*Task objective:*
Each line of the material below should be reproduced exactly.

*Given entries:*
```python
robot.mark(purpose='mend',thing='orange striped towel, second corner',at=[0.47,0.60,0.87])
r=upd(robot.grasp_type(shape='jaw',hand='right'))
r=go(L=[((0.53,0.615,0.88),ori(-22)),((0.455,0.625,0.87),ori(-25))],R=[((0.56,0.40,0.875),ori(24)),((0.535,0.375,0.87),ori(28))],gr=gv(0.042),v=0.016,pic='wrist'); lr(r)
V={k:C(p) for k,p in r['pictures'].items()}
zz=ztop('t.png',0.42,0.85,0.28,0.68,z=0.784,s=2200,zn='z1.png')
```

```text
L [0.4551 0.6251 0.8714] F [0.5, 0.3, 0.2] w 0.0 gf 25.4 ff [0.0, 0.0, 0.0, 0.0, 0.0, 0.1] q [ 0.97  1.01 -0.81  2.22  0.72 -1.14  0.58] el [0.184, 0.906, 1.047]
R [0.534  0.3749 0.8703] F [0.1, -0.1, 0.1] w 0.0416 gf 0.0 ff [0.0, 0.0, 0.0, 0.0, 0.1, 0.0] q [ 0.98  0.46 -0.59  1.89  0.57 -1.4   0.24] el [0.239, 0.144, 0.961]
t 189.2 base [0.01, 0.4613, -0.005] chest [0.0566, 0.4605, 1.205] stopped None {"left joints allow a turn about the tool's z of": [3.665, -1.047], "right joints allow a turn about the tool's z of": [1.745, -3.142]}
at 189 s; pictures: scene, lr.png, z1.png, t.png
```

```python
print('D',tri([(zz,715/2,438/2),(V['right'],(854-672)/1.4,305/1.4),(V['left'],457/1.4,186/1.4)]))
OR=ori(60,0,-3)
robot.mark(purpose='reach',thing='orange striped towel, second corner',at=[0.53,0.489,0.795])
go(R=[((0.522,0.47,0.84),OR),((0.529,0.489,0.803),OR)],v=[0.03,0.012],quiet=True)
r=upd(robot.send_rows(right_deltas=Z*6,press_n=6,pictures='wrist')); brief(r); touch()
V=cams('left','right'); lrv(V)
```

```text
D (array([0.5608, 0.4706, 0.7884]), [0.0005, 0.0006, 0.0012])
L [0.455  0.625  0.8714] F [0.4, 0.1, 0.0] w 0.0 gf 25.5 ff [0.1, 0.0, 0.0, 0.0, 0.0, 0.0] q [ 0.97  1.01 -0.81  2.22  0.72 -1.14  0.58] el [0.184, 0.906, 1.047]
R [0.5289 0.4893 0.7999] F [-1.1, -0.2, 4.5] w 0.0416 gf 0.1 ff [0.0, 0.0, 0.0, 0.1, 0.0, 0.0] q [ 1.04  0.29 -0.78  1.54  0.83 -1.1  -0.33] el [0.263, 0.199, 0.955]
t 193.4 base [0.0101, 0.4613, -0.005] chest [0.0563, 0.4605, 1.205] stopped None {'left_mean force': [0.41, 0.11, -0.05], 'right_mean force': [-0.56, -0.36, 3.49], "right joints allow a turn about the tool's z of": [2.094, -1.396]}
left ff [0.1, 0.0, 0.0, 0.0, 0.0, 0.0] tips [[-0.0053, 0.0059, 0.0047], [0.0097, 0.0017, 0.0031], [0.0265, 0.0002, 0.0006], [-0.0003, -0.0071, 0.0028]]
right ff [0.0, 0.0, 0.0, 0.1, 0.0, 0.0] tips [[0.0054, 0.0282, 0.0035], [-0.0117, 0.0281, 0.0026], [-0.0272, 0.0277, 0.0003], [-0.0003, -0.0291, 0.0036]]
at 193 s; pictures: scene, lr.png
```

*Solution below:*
```python
robot.mark(purpose='mend',thing='orange striped towel, second corner',at=[0.47,0.60,0.87])
r=upd(robot.grasp_type(shape='jaw',hand='right'))
r=go(L=[((0.53,0.615,0.88),ori(-22)),((0.455,0.625,0.87),ori(-25))],R=[((0.56,0.40,0.875),ori(24)),((0.535,0.375,0.87),ori(28))],gr=gv(0.042),v=0.016,pic='wrist'); lr(r)
V={k:C(p) for k,p in r['pictures'].items()}
zz=ztop('t.png',0.42,0.85,0.28,0.68,z=0.784,s=2200,zn='z1.png')
```

```text
L [0.4551 0.6251 0.8714] F [0.5, 0.3, 0.2] w 0.0 gf 25.4 ff [0.0, 0.0, 0.0, 0.0, 0.0, 0.1] q [ 0.97  1.01 -0.81  2.22  0.72 -1.14  0.58] el [0.184, 0.906, 1.047]
R [0.534  0.3749 0.8703] F [0.1, -0.1, 0.1] w 0.0416 gf 0.0 ff [0.0, 0.0, 0.0, 0.0, 0.1, 0.0] q [ 0.98  0.46 -0.59  1.89  0.57 -1.4   0.24] el [0.239, 0.144, 0.961]
t 189.2 base [0.01, 0.4613, -0.005] chest [0.0566, 0.4605, 1.205] stopped None {"left joints allow a turn about the tool's z of": [3.665, -1.047], "right joints allow a turn about the tool's z of": [1.745, -3.142]}
at 189 s; pictures: scene, lr.png, z1.png, t.png
```

```python
print('D',tri([(zz,715/2,438/2),(V['right'],(854-672)/1.4,305/1.4),(V['left'],457/1.4,186/1.4)]))
OR=ori(60,0,-3)
robot.mark(purpose='reach',thing='orange striped towel, second corner',at=[0.53,0.489,0.795])
go(R=[((0.522,0.47,0.84),OR),((0.529,0.489,0.803),OR)],v=[0.03,0.012],quiet=True)
r=upd(robot.send_rows(right_deltas=Z*6,press_n=6,pictures='wrist')); brief(r); touch()
V=cams('left','right'); lrv(V)
```

```text
D (array([0.5608, 0.4706, 0.7884]), [0.0005, 0.0006, 0.0012])
L [0.455  0.625  0.8714] F [0.4, 0.1, 0.0] w 0.0 gf 25.5 ff [0.1, 0.0, 0.0, 0.0, 0.0, 0.0] q [ 0.97  1.01 -0.81  2.22  0.72 -1.14  0.58] el [0.184, 0.906, 1.047]
R [0.5289 0.4893 0.7999] F [-1.1, -0.2, 4.5] w 0.0416 gf 0.1 ff [0.0, 0.0, 0.0, 0.1, 0.0, 0.0] q [ 1.04  0.29 -0.78  1.54  0.83 -1.1  -0.33] el [0.263, 0.199, 0.955]
t 193.4 base [0.0101, 0.4613, -0.005] chest [0.0563, 0.4605, 1.205] stopped None {'left_mean force': [0.41, 0.11, -0.05], 'right_mean force': [-0.56, -0.36, 3.49], "right joints allow a turn about the tool's z of": [2.094, -1.396]}
left ff [0.1, 0.0, 0.0, 0.0, 0.0, 0.0] tips [[-0.0053, 0.0059, 0.0047], [0.0097, 0.0017, 0.0031], [0.0265, 0.0002, 0.0006], [-0.0003, -0.0071, 0.0028]]
right ff [0.0, 0.0, 0.0, 0.1, 0.0, 0.0] tips [[0.0054, 0.0282, 0.0035], [-0.0117, 0.0281, 0.0026], [-0.0272, 0.0277, 0.0003], [-0.0003, -0.0291, 0.0036]]
at 193 s; pictures: scene, lr.png
```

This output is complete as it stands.